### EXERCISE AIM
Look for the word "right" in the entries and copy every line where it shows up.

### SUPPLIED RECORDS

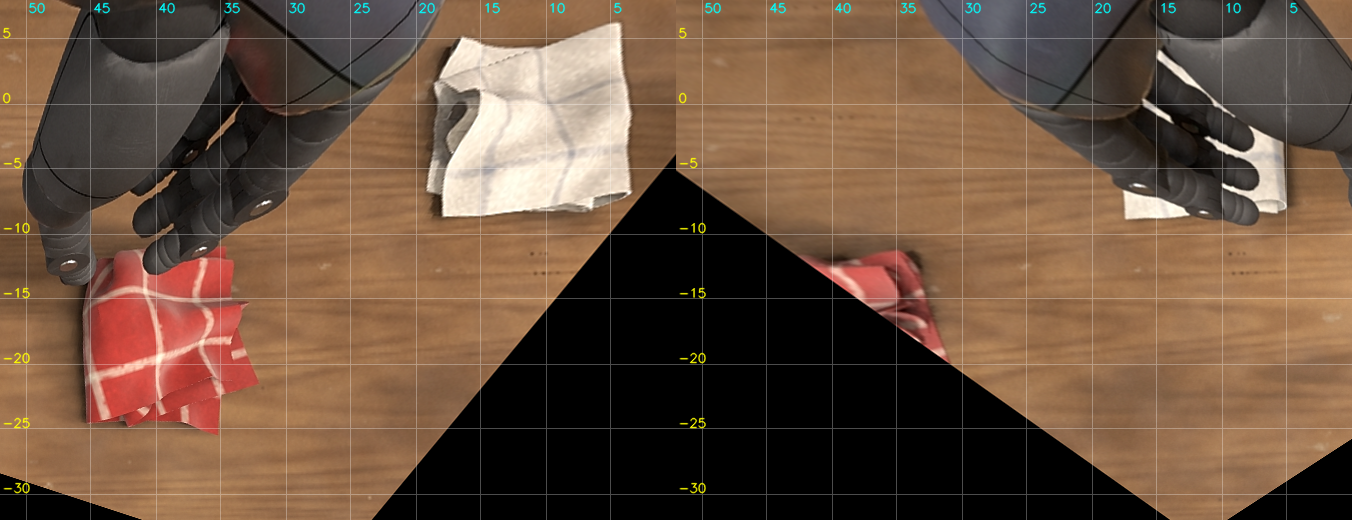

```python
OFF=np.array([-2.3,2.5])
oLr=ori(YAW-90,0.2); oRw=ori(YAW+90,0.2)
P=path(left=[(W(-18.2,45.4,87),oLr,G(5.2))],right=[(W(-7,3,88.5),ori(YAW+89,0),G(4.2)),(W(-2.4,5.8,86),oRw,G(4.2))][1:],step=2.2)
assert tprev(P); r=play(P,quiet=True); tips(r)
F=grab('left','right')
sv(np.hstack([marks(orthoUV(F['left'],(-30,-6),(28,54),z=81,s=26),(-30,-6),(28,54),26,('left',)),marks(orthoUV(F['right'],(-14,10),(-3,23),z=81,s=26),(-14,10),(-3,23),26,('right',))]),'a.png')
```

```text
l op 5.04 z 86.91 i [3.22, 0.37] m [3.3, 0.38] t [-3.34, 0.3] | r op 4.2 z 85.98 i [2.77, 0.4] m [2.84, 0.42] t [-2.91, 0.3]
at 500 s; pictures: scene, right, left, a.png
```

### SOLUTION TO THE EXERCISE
P=path(left=[(W(-18.2,45.4,87),oLr,G(5.2))],right=[(W(-7,3,88.5),ori(YAW+89,0),G(4.2)),(W(-2.4,5.8,86),oRw,G(4.2))][1:],step=2.2)
F=grab('left','right')
sv(np.hstack([marks(orthoUV(F['left'],(-30,-6),(28,54),z=81,s=26),(-30,-6),(28,54),26,('left',)),marks(orthoUV(F['right'],(-14,10),(-3,23),z=81,s=26),(-14,10),(-3,23),26,('right',))]),'a.png')
at 500 s; pictures: scene, right, left, a.png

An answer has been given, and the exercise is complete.